Poi, una precipitazione della trama fa sì che il romanzo si trasformi nel più convenzionale fra quelli concepiti da Ishiguro, dove le svolte dell’intreccio hanno un ruolo cruciale. «In un certo senso – spiegò – ho pensato che una cornice tradizionale mi avrebbe dato modo di prendermi licenze maggiori, di introdurre delle stranezze».
Nelle critiche che sono state rivolte ai libri dello scrittore ieri premiato con il Nobel, si è citata spesso quella che è invece, patentemente, una qualità: il fatto che la sua sia una prosa molto controllata, dove emozioni fin troppo sorvegliate filtrano in uno stile impeccabilmente privo di increspature, di «sporcature» lessicali. Ishiguro riconduce queste peculiarità della sua scrittura al fatto che entrambe le culture nelle quali è cresciuto, quella giapponese e quella inglese, tendono a privilegiare il contenimento delle emozioni.

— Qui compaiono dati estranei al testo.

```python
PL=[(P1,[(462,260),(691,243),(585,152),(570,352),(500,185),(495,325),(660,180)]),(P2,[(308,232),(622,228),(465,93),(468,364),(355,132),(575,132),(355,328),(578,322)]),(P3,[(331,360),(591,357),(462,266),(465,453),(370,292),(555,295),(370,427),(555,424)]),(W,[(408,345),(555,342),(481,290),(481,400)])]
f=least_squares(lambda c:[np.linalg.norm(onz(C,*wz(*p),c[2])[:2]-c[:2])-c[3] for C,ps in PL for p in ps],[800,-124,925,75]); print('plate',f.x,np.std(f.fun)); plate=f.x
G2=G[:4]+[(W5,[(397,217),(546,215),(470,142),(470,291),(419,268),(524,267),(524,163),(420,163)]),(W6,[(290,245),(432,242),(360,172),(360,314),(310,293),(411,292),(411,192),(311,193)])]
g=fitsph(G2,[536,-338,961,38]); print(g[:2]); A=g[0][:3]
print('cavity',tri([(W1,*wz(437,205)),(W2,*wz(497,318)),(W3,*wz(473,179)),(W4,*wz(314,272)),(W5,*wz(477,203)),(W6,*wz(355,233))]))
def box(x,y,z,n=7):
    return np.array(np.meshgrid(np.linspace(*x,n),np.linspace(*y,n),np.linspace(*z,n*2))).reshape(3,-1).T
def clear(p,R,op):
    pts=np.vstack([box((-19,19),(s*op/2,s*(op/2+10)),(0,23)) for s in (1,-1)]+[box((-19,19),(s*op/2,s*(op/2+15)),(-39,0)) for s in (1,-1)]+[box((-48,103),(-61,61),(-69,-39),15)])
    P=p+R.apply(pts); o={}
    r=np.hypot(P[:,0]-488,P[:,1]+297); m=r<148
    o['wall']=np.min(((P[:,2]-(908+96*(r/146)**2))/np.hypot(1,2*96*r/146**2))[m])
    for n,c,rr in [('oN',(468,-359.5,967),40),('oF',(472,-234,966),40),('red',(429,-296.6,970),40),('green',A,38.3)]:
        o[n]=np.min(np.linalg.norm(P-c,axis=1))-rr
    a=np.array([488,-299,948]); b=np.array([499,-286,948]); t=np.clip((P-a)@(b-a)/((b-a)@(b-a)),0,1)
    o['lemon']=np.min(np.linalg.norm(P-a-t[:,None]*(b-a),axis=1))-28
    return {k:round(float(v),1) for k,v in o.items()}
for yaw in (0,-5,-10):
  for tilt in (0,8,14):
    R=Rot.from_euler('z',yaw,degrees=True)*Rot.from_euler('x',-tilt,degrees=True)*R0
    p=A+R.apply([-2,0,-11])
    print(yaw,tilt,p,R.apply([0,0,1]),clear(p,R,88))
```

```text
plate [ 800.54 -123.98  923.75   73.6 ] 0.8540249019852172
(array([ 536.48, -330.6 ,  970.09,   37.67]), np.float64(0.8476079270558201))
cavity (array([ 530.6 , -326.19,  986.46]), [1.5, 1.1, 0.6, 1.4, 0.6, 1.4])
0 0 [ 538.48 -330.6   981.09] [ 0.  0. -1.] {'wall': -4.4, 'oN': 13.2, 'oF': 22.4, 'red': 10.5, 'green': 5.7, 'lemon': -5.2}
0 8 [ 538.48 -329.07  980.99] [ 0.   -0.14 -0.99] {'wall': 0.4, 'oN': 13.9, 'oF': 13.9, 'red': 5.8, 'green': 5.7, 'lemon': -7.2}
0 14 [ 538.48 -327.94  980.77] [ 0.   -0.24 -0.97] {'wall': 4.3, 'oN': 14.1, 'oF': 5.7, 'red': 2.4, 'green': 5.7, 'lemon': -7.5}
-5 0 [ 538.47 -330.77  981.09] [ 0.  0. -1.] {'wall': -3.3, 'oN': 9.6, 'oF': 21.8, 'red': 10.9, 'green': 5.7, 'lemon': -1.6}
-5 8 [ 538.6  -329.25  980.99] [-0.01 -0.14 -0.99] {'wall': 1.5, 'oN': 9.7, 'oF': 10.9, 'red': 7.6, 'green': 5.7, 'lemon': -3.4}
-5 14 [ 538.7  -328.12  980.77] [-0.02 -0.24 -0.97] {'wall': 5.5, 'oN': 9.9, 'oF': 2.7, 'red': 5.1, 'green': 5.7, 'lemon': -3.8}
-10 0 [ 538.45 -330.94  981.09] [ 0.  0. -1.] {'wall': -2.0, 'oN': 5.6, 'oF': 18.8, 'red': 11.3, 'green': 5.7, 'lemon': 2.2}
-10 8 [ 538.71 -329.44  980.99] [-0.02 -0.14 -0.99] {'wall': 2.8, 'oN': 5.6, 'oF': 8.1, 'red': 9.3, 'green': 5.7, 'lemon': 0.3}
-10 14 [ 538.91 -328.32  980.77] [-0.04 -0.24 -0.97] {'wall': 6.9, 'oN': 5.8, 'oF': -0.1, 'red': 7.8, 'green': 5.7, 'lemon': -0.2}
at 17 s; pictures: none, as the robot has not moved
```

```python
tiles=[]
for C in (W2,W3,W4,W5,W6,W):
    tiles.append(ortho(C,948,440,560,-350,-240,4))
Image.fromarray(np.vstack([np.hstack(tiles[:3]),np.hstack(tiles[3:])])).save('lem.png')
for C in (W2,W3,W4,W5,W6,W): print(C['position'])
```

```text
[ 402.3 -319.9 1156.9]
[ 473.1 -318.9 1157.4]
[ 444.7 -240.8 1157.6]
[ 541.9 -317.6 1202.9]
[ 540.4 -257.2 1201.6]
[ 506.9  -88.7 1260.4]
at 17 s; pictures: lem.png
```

FORSE ANCHE QUESTA amministrazione vigile delle sue urgenze psichiche ha contribuito a permettergli, nell’età del narcisimo, dieci anni di assenza dalle scene della letteratura, prima che si ripresentasse, nel 2015, con un romanzo completamente diverso da tutti i suoi precedenti: straniante, per certi versi remoto come una fiaba, e tuttavia ancora una volta abilmente allusivo dei nostri dubbi privati e dei drammi di intere popolazioni in guerra.